Safety and evaluation as bottlenecks. The gap between what agents can do and our ability to verify that they do it safely and correctly is widening. Both surveys flag this as perhaps the most pressing challenge facing the field.
The Architecture Question
What does a complete autonomous agent architecture actually look like? The emerging consensus suggests several essential components: a reasoning core (the LLM itself, enhanced with chain-of-thought and reflection capabilities), a memory system (combining short-term working memory with long-term episodic and semantic storage), a tool interface (standardized protocols for invoking external capabilities), a planning module (decomposing goals into executable steps), and an evaluation mechanism (assessing whether actions achieved their intended outcomes).
The debate is not whether these components are needed but how they should be composed.
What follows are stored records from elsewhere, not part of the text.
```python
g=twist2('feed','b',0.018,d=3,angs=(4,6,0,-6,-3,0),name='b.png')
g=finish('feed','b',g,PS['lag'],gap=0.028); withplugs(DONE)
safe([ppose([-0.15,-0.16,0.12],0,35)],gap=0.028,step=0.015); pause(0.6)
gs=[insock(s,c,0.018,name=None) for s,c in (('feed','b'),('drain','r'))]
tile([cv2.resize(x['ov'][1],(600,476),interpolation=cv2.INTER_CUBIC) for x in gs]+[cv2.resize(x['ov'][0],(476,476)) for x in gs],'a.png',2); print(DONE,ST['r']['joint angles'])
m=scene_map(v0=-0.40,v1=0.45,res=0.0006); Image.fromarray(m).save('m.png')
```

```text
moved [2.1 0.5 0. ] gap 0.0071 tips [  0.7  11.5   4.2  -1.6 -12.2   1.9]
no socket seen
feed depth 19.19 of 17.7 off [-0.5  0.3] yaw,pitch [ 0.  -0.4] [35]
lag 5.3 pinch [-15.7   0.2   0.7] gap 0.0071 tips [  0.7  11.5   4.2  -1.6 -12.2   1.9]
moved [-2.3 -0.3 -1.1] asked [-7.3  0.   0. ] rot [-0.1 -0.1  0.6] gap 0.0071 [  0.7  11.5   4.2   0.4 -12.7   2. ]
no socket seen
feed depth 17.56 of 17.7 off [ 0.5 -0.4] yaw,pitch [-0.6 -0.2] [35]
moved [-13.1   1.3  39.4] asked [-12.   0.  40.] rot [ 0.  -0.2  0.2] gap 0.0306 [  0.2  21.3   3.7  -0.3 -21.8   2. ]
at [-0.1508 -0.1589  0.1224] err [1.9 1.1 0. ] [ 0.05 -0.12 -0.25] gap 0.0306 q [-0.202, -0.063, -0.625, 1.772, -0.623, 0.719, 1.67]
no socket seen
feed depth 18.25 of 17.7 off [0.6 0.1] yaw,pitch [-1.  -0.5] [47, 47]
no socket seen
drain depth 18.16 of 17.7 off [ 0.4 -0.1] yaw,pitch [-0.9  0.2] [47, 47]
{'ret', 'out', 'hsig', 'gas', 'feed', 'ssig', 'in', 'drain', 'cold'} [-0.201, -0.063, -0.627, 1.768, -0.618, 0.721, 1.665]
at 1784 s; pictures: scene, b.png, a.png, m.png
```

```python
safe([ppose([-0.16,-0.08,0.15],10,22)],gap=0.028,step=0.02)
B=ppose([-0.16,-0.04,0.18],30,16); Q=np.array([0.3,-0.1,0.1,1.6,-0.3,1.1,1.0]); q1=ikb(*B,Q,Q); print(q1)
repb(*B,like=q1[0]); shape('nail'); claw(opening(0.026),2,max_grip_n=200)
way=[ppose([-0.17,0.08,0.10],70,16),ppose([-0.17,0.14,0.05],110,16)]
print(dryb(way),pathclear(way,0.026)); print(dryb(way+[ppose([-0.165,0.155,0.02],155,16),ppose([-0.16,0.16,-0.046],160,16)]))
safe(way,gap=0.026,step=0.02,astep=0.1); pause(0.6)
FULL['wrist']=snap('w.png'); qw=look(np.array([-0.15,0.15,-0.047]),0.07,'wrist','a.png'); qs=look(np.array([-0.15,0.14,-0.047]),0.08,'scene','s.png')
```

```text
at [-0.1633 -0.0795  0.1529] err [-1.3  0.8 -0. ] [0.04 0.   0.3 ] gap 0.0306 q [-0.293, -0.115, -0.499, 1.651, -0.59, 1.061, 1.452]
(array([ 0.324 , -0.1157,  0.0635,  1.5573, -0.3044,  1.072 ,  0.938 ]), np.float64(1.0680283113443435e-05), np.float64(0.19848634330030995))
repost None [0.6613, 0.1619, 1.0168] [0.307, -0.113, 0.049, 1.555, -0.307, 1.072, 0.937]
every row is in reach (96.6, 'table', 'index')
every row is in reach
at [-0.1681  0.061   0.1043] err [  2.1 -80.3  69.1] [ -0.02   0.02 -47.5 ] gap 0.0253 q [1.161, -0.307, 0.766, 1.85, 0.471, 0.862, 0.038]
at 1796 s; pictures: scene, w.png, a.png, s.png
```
Should agents follow a centralized architecture where a single planner orchestrates specialized workers? Or should they adopt a decentralized design where peer agents negotiate and collaborate? The evidence suggests that the answer depends on the domain — centralized architectures suit well-defined workflows, while decentralized designs better handle open-ended, multi-stakeholder environments.
Open Questions
The surveys collectively identify several frontiers. How do we build agents that reason reliably under uncertainty rather than defaulting to confident-sounding but incorrect responses? How do we create evaluation frameworks that evolve as fast as the agents they assess? And how do we ensure that the growing autonomy of AI agents remains aligned with human intentions, particularly as agents begin to operate in chains where no single human oversees the full workflow?
Looking Forward
The rapid maturation of the survey literature itself signals that the field is transitioning from exploration to consolidation. The foundational architectural patterns are becoming clear. The next phase will be defined not by novel architectures but by reliable engineering — building agents that work consistently, safely, and efficiently in production environments where the consequences of failure are real.
References
Ferrag, M. A., Tihanyi, N., & Debbah, M. (2025). From LLM reasoning to autonomous AI agents: A comprehensive review. arXiv preprint, arXiv:2504.19678.
Yehudai, A., Eden, L., Li, A., Uziel, G., Zhao, Y., Bar-Haim, R., Cohan, A., & Shmueli-Scheuer, M. (2025). Survey on evaluation of LLM-based agents. arXiv preprint, arXiv:2503.16416.